On 7. May 2019 BTC$5.897,00 3.77% part Facebook Twitter LinkedIn xing mail
"time is money": money is a Medium, in order to quantify made to work and to save. In the theory of money, the literature speaks of the so-called "memory function". Individuals do not trust that the value of money lessened by means of in the long run significantly, and are therefore willing to exchange their limited time on earth for money (or work). Anyone who is looking to Venezuela, Argentina or Zimbabwe, the notes that are to be expected with the value storage function of money by means of not always is. Massive Dilution of the money supply in the medium term lead to rising prices and in the long term to the economic crisis, which destroyed confidence in the currency completely. The result of Hyperinflation: a complete devaluation of money and, as a result, the destruction of the savings of entire generations is not uncommon.

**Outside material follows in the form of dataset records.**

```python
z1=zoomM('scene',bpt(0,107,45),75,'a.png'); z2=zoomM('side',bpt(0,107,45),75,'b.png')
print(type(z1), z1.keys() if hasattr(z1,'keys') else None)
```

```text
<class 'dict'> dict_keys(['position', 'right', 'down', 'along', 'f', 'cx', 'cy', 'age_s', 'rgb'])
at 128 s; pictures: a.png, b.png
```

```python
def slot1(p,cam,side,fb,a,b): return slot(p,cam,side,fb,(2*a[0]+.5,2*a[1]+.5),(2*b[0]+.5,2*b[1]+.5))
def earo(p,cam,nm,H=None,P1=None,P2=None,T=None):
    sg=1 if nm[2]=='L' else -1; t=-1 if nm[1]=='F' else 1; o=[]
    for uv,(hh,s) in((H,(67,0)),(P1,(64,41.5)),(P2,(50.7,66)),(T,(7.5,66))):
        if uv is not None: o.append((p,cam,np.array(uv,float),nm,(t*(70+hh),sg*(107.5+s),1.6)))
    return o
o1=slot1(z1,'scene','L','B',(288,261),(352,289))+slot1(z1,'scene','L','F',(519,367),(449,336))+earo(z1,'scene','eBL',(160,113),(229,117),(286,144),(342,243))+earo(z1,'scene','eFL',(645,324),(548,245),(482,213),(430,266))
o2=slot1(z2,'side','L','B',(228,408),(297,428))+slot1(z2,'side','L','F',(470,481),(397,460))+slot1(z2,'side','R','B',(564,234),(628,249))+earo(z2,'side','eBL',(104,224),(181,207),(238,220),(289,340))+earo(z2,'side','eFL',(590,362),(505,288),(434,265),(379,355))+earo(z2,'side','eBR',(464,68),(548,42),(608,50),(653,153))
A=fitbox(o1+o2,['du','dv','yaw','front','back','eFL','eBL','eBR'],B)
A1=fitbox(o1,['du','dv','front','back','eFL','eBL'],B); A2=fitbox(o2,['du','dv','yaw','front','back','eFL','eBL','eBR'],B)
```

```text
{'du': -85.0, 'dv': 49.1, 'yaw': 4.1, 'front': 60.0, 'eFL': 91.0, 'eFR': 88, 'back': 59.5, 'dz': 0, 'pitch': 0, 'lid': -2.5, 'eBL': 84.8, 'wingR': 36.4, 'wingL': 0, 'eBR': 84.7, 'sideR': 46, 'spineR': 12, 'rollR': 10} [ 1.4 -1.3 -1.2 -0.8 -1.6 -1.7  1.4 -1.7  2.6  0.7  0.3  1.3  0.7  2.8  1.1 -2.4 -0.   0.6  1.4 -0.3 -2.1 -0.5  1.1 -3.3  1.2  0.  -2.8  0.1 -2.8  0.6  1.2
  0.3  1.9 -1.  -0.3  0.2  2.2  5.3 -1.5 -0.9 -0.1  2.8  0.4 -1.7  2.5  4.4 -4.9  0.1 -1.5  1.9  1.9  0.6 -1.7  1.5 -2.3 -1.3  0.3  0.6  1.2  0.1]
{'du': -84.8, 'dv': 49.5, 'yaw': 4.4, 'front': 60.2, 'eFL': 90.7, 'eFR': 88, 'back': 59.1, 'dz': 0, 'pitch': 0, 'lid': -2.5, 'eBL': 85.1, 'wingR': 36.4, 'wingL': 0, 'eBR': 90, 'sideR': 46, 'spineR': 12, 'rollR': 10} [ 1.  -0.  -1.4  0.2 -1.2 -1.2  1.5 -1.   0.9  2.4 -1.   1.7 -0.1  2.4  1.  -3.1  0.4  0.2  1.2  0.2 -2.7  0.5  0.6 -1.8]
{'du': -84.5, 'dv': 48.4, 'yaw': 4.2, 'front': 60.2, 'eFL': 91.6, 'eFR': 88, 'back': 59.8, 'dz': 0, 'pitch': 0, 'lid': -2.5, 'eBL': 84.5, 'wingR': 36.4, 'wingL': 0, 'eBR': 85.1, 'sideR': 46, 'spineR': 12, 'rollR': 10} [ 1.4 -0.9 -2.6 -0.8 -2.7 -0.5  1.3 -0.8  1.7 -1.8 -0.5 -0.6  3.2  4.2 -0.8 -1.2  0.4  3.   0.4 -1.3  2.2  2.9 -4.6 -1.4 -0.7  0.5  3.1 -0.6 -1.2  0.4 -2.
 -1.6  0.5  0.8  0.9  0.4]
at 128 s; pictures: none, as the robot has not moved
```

Central banks a monopoly on the creation of money
there is A high Inflation is often a result of expansive monetary policy of Central banks. As a Monopolist Central banks to steer the interest rate and take as a direct influence on the amount of money in circulation, i.e. the rate of inflation. In doing so, you have – depending on legislation – largely a free Hand.
Although the inflation rates in democratic countries of the West low, aiming for the European Central Bank (ECB) has an inflation rate of just under two per cent. This is due to the stabilizing effect of monetary policy is acceptable. However, the annual devaluation of the money of about two percent means a twenty per cent loss of value of Savings after ten years. And more: The low level of interest rates on demand deposits, or money market accounts, drive savers to riskier assets. Who realizes that the real value of the held money dissolves with time in air, parks richer the money in income – but also risky – assets.
Not to be denied, for example, in the context of low interest rates policy and rising real estate. "Concrete gold" is as a store of Value and object of speculation.Bitcoin as hard money alternative
fortunately, there is Bitcoin. Because, for the first Time in the history of mankind, there is a Well, the proof is exactly like the human life time finally. With mathematical certainty it can be shown that it will never be more than 21 million units of digital gold will circulate. For the store of value function of money by means of this is an unbeatable Argument. Finally, investors know at the time of your purchase exactly what share of a finite Asset you have accumulated with the purchase of the battery. The transparency of the Blockchain.
Who currently holds, for example, only a single Bitcoin, know that it can be no more than 21 million individuals who hold a similar share. Members of the "21-Million-club" is already one of the wealthiest 2.3 percent of all Bitcoin holders.The Bitcoin Rich List, which lists the wealthiest Bitcoin owners. Source: https://bitinfocharts.com/top-100-richest-bitcoin-addresses.html. Difficulty Adjustment as a scarcity of guarantee
All historical funds have one thing in Common: as soon As mankind agrees to it, it increases as a store of Value and medium of exchange, logically, your course. Finally, the number is increasing with increasing user demand and thus the price. However, this has the consequence that the supply side responds: A greater demand generates a higher offer, that is to say Inflation.
unlike all of the unprecedented money supply increase in case of increased demand in the Bitcoin network is not possible. May be a high demand for Bitcoin leads to the entry of miners. Due to the Difficulty Adjustments, the Bitcoin money supply is not increased thereby. The only Difficulty, so the computational difficulty of solving the cryptographic Proof-of-Work puzzles is on the rise. On average, a Block comes in spite of the increased Hash Power every ten minutes to the network and the quantity of money increases (currently) to 12.5 BTC.
In Economics, the price elasticity of supply, so the supply-side response to demand shocks and the Bitcoin to be even smaller than in the case of Gold. In short: An increase in the demand is necessarily correlated be positive with the course.the Stock-to-Flow-Rate-decreasing – A bullishes Signal for Bitcoin
Bitcoins value proposition as the rarest Good of humanity (in addition to the lifetime), also manifests itself in the ratio of existing Supply (Stock) and the percentage of added amount of money (Flow). The ratio of Stock and Flow is called Stock-to-Flow-Rate; and in the case of Bitcoin is extremely low.
Currently it is 25 (17.5 million BTC per year, 0.7 million added = SF 25). So, Bitcoin is, in terms of the scarcity of silver comparable to that after the next Reward Halving (every four years, the Coinbase Reward decreases per Block of 50 per cent) is the SF Rate 50 and is thus almost as high as that of Gold. The higher the SF Rate, the more severe the existing money supply is watered down.
market analyst @planB has cobbled it into a model Course, we focus at this point.
IMO #bitcoin Stock-to-Flow based models are better than time-based models. Both seem to fit past data equally well, but I think time-based models may underestimate in the future. Time will tell. pic.twitter.com/tp9azukA59
planB (@100trillionUSD) May 5, 2019
For the first Time in history, people have the option to save the value in an Asset, the undetectable. The more users Bitcoin generate, the stronger the trust in its store of value function and the higher the price rises. Bitcoin is, in fact, digital Gold.